Stolonica socialis is a species of tunicate or sea squirt in the family Styelidae, commonly known as orange sea grapes. It is native to the northeastern Atlantic Ocean, where it lives on the rocky seabed in shallow water.

==Description==
Stolonica socialis is a colonial tunicate forming small clusters of zooids, joined at the base by a mat of stolons. Each zooid is up to 2 cm high, rectangular or ovoid. Both of the small siphons on each zooid are situated near the apex. The outer surface of each zooids is smooth and sand does not adhere to it, although sand does adhere to the mat of stolons. Although most colonies are orange, some are yellow and others pale brown. The colonies spread across the rocks and can form large sheets. In winter, orange-red buds develop on the stolons.

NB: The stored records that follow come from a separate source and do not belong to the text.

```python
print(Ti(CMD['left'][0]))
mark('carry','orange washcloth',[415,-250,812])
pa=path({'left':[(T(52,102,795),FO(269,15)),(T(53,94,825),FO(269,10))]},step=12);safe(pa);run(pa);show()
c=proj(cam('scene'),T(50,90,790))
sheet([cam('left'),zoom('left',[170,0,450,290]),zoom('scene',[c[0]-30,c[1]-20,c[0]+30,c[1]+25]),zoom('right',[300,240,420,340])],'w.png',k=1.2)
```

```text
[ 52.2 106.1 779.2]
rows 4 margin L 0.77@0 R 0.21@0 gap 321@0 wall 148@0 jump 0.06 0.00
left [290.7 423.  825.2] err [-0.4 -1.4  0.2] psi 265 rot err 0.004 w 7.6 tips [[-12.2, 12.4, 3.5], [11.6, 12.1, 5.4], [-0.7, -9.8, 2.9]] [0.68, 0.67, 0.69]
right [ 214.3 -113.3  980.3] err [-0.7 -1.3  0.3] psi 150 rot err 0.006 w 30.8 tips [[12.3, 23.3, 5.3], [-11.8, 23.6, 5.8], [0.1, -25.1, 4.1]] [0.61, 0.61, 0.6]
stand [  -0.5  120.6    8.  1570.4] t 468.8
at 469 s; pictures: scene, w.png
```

Similar species with which it could be confused include Dendrodoa grossularia and Distomus variolosus, but both of these are red.

==Distribution==
Stolonica socialis is found in the northeastern Atlantic Ocean, the Irish Sea and the English Channel. Its range includes the coasts of northwestern Ireland and southeastern Ireland, Wales, southwestern England and northwestern France. It grows on rocks, including those swept by strong currents, at depths from 5 to 35 m or more. It favours shaded rocks, boulders and overhangs, and can form large populations. At exceptionally low tides, it may be found under overhanging rocks on the foreshore.

==Biology==
Like other tunicates, Stolonica socialis is a filter feeder, water being sucked into the hollow body of each zooid via an inhalent siphon, large particles being rejected by tentacles at the siphon entrance. Edible particles are sieved out of the water stream, and the water is then pumped out through the exhalent siphon. The colony grows by the stolons extending across the rock surface and budding new zooids at intervals, with large patches of zooids often being formed. In winter these buds may remain dormant as small spherical outgrowths, and with the arrival of warmer weather in the spring, growth can restart and the spherules can develop into zooids. In adverse conditions, sexual reproduction takes place, with eggs and sperm being liberated into the water column.

The tissues of this tunicate contain stolonoxides, secondary metabolites that have been found to have cytotoxic effects; this may be the reason that the tunics remain largely clear of epibionts whereas many other tunicates are heavily colonised by other organisms.